En 2024, el Centro Conjunto de Coordinación Policial contra el Cibercrimen de la AFP, que incluye a los reguladores financieros y a la Comisión Australiana de Inteligencia Criminal, lanzó la Operación Firestorm, centrándose en los ciberdelincuentes y los objetivos de la trata de personas en el Sudeste Asiático y Europa del Este.
El
Un portavoz de la AFP afirmó a principios de este año que los agentes de la AFP en Camboya seguían trabajando con las autoridades locales, incluida la Policía Nacional de Camboya, en relación con los centros de fraude dirigidos a los australianos.
Camboya presionada para hacer más
En marzo, el gobierno camboyano prometió cerrar todos los centros de fraude del país para finales de abril.
En ese momento, el gobierno camboyano dijo que había atacado 250 sitios que se creía estaban llevando a cabo actividades de fraude desde julio y había cerrado alrededor del 80 por ciento, o 200, de ellos.
Pero el informe encontró que a finales del año pasado, en medio de una ofensiva gubernamental, las autoridades sólo habían intervenido en 24 de 86 conexiones de fraude identificadas.
A las siete de la mañana las autoridades informaron de “liberaciones masivas o intentos de fuga” sin que en ese momento interviniera la policía.
“Esto contrasta marcadamente con las afirmaciones del gobierno de que intervino en más de 250 centros de fraude”, dice el informe.

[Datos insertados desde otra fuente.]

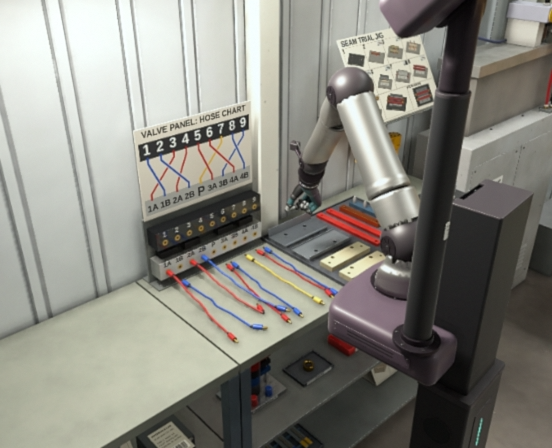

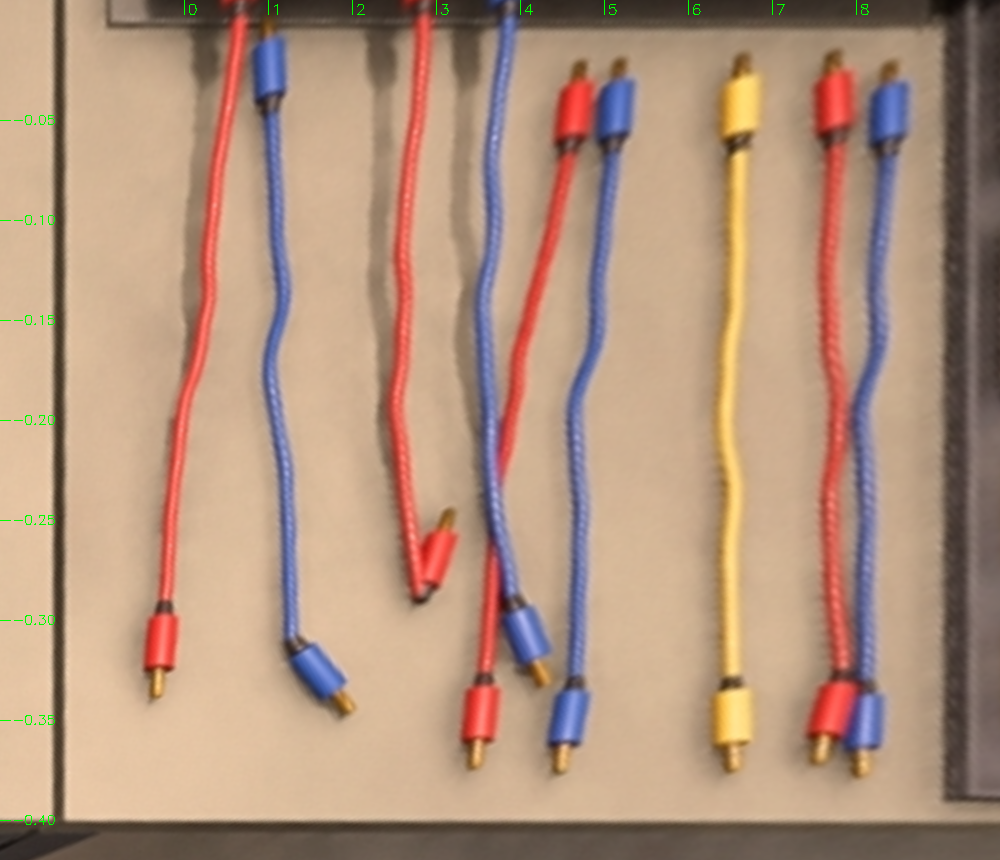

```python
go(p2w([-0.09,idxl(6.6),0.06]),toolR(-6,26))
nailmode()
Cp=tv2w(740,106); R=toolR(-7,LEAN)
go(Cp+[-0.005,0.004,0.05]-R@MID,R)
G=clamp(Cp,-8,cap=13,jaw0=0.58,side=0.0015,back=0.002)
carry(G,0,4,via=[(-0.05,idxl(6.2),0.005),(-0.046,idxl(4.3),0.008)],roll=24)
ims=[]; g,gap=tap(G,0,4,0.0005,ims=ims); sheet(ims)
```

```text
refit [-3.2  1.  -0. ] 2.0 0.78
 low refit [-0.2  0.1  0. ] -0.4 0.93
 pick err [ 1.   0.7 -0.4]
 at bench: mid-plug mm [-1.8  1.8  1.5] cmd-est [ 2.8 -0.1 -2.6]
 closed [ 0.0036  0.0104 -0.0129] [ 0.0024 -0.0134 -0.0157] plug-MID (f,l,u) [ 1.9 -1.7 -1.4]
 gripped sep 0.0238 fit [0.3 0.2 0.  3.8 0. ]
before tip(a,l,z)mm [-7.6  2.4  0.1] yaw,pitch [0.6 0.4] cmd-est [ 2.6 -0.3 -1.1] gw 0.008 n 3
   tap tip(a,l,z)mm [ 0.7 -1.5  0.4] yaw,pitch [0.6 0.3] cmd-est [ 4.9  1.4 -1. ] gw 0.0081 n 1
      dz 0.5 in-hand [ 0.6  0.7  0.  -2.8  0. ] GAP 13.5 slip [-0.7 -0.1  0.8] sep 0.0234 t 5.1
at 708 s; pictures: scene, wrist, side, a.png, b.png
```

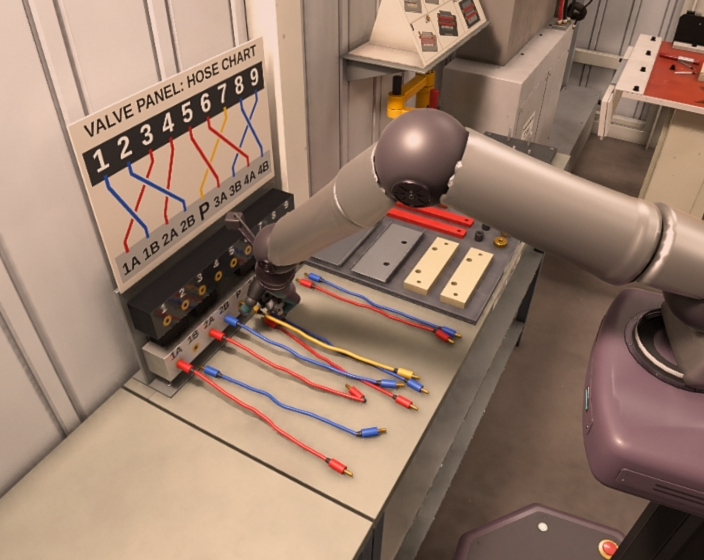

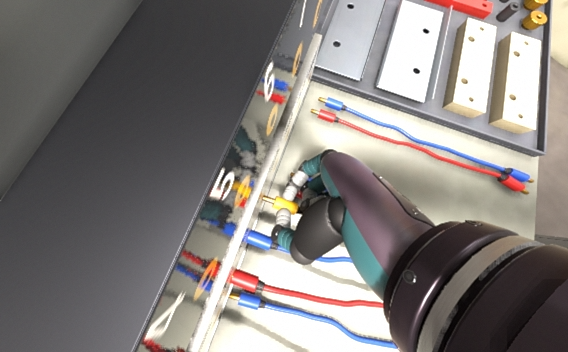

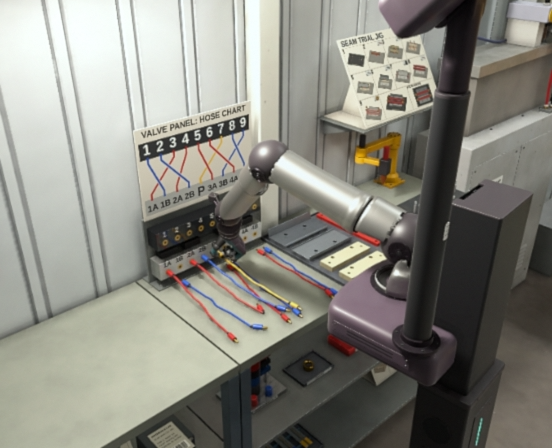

“Aunque es probable que las autoridades hayan respondido a más complicidad de la que Amnistía Internacional ha podido verificar, la continua falta de transparencia del gobierno, unida a fracasos documentados en intervenciones comunicadas públicamente, socava significativamente sus propias afirmaciones de éxito”.
El informe insta a los camboyanos a priorizar la protección de las víctimas de la trata de personas que puedan haber sido obligadas a trabajar en las instalaciones, revisar la práctica y actuar de inmediato, al tiempo que insta a los socios internacionales a seguir presionando al gobierno camboyano para que actúe.